Eventually, a solid fifteen mikros in – way over Siobhan’s estimate, she’d have to tweak the formula – Pietro went limp on the ground. She let him lie there another several mikros, making sure he wouldn’t have a miraculous recovery, then walked over and poked him with her foot. When he just lay there, barely moving except for the rise and fall of his breath, she stooped and took his pulse, then lifted his eyelids to examine his pupils. They were fully dilated but responsive. He’d recover.
That determined, she rose to her feet and rubbed her hands clean on her skirt. There was a splash behind her. She turned to watch Beatrice extricate herself from the pond.
Beatrice stopped at the water’s edge and stood there, dripping, shifting her attention between Siobhan and the downed Pietro.
“Is he…?”
“Dead? No. Unless you want to go over and check his vitals?”
Beatrice’s eyes went wide. It was clear the idea hadn’t occurred to her. “No. No. That’s fine. I do not wish him dead.” She patted the bag still hanging from her wrist. “I have my cure. Here,” reaching up she unlooped the thick gold chain from her neck. She walked over to the table Siobhan had mixed the purge on and placed the necklace there. “You now have your rose. I-” she shifted her attention along the pond. “I’ll be going now.”

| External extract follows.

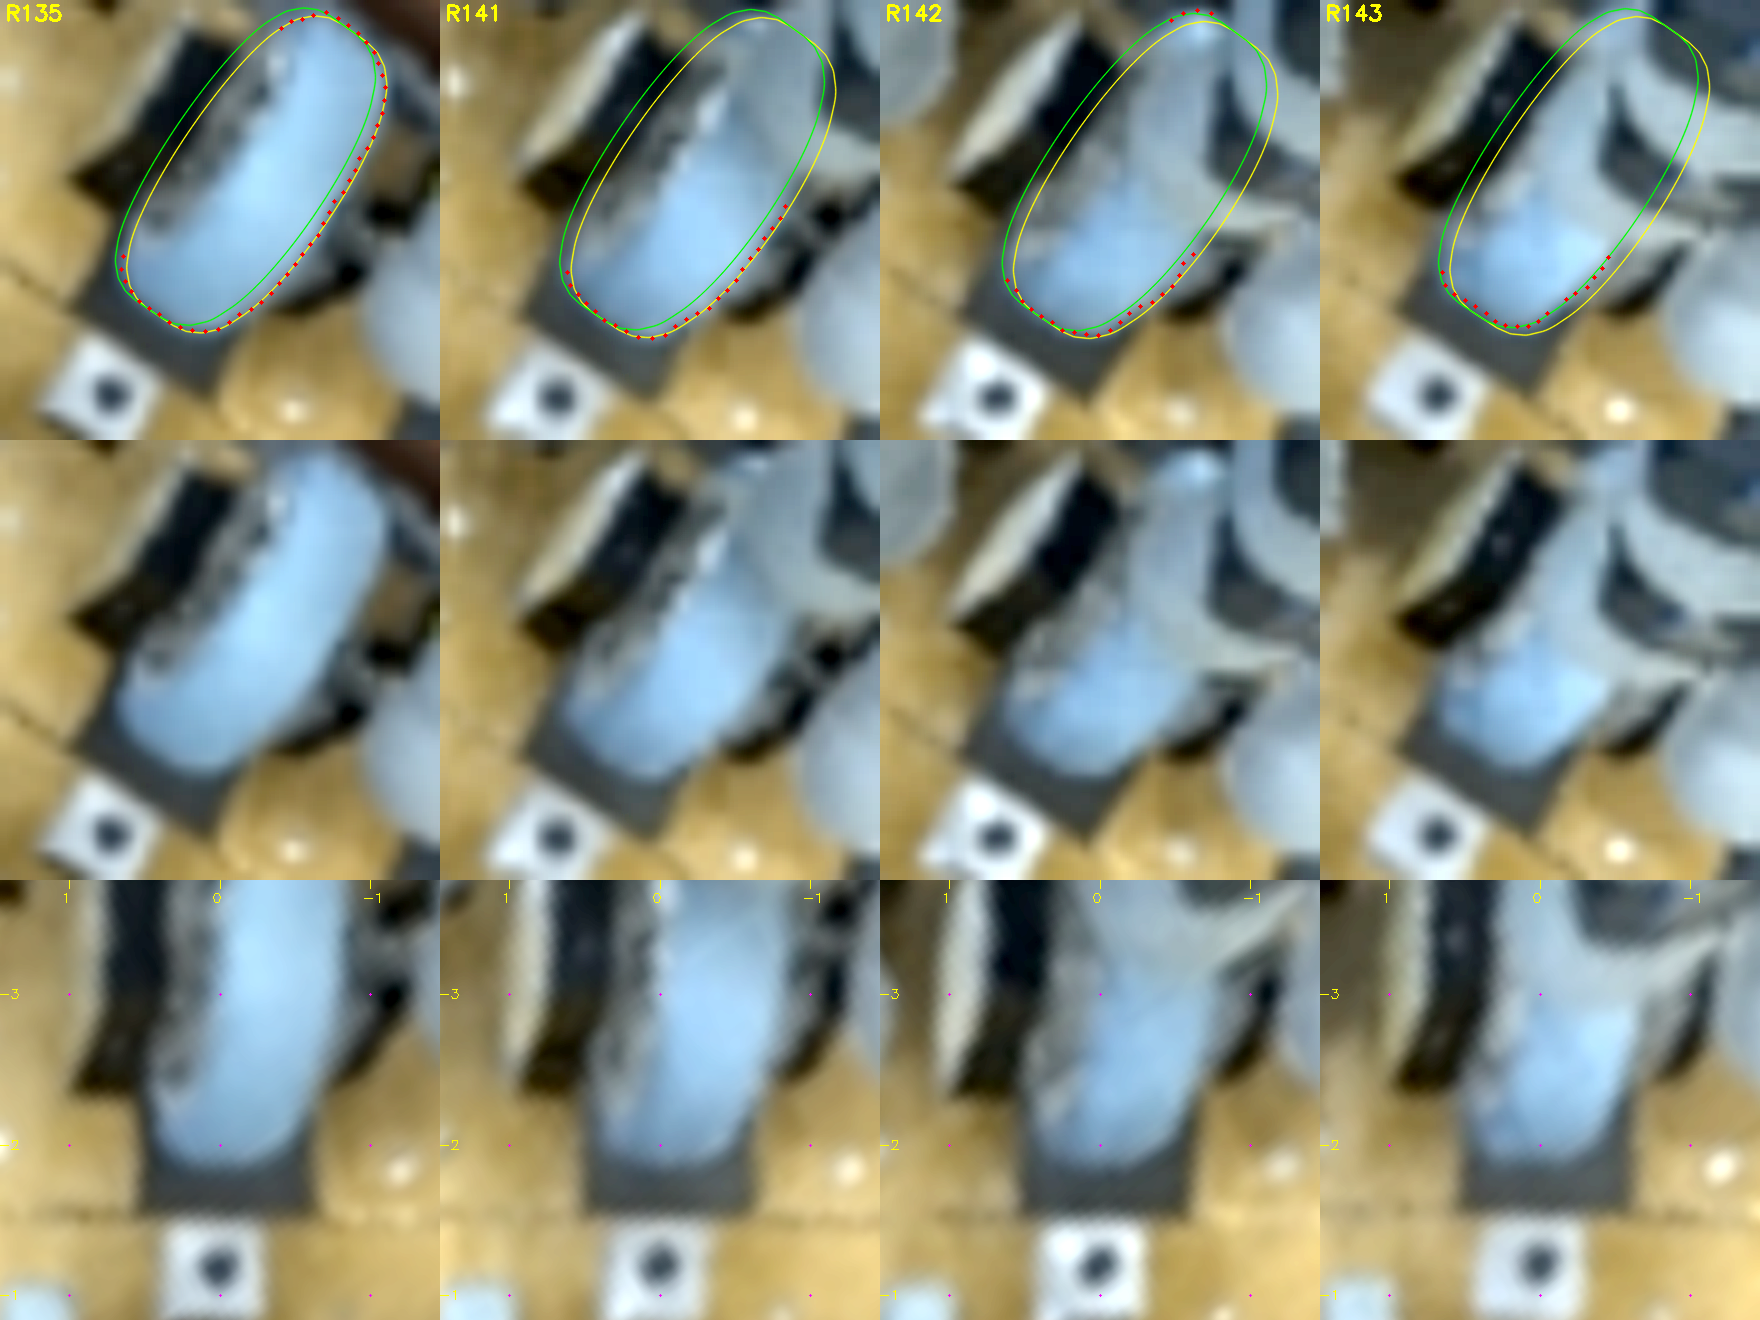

Siobhan watched the young woman hurrying away, swallowing hard at the clear evidence Beatrice feared her. She looked over at Pietro’s slack form and took a deep breath. If Beatrice’s fear was the cost of buying the woman the time to purge herself of her father’s evil, then that was a price Siobhan was okay with.
“Beatrice?” she raised her voice to carry.
Beatrice stopped. She did not turn. “Yes?”
“Don’t go home. Find an inn or somewhere safe. You don’t want your father to hurt you again.”
Beatrice turned at this and gave Siobhan a soft smile. “He will never hurt me again.”
Siobhan read something in Beatrice’s eyes, a spark of determination. Whether than meant she’d find some place else to go to be safe from her father or if she intended in some other way to insure that safety, Siobhan could not say. Honestly, if she were in Beatrice’s place she wasn’t sure which side she’d fall on that either.
At her “Good luck,” Beatrice raised a hand in parting and then continued walking away.
Siobhan walked over to the table and retrieved the rose, pulling her sleeve down so her skin didn’t come into contact with it just in case. Then she picked up the herb bundles and turned in the direction of the brook and the window beyond. She started to hike her skirts up by habit, then dropped her hand to swing at her side as she walked carefully back through the garden.
She did take a quick detour to collect more houttuynia cordata. Prairie had taken a sword out of The House when rescuing her. Hopefully the house would let her keep the herbs.
She sank back on her heels and looked up a the sky. “I’m not saying I want a reward. But, if you wanted to give me one? It would be rude to say no.”
The House didn’t respond. Not that it ever did. But Siobhan figured it didn’t hurt to be polite.